11 Bonding Activities to use with your Older Adopted Kids

Posted by : Theresa in Adoptive Parenting Blog at 07:21 pm , 405 words, 206 views  
Categories: Bonding
lenaNearly all of my adopted children have come to me as older kids. Most were teenagers when they arrived, from disruptions, hurt and angry and incredibly resistant to trust. Nearly all had a RAD diagnosis on top of everything else.

With teenagers, there’s not much time with us before they are “grown ups”. For bonding and attachment, we have to work fast – but also have it appear slow, so as not to frighten the kids off too quickly, but allow THEM to choose when and how they will attach. I once told our therapist that our family seems to function with "intensive subtlety".
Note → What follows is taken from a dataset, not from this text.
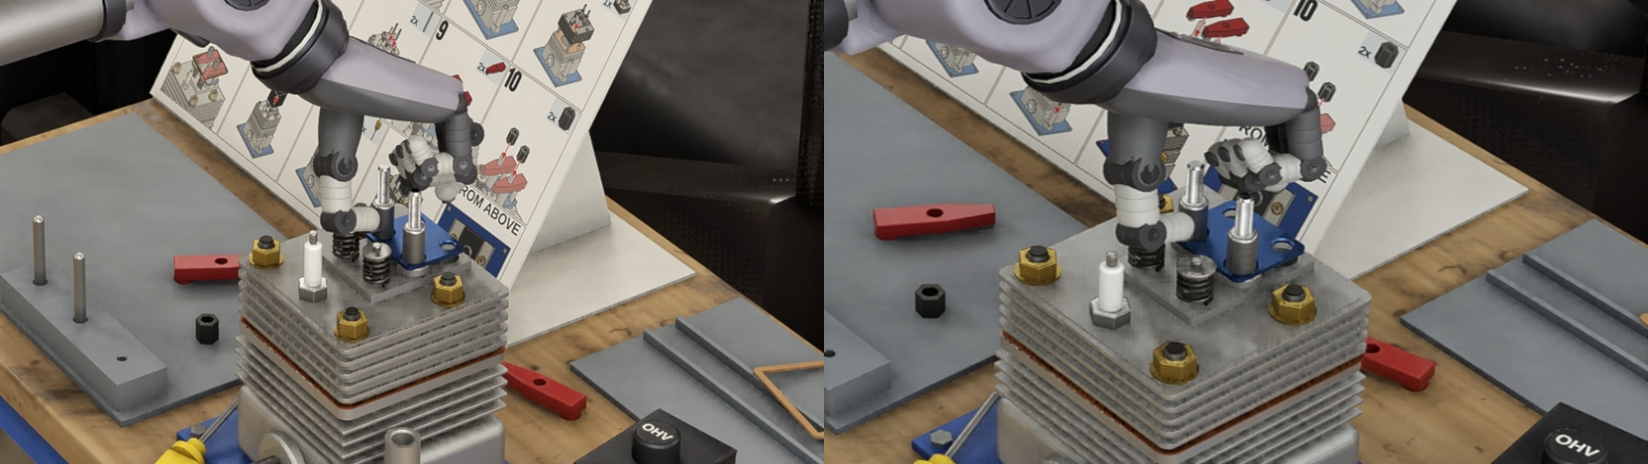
Here are 11 activities we use at our home that seem to make helpful strides toward building bonds for parent and older child. (Most of our older adoptees have been girls, so a couple of these would likely not apply if you are working with a male child.)

1. Hair brushing – Before bed, I take a few minutes to brush the hair out for a child with long hair. I usually do this in front of the television. This allows the intensity of the activity to be muted by the distraction of the program, which makes the child more willing/makes it less painful (literally or figuratively). It also usually allows me to continue the activity for far longer than we would without it.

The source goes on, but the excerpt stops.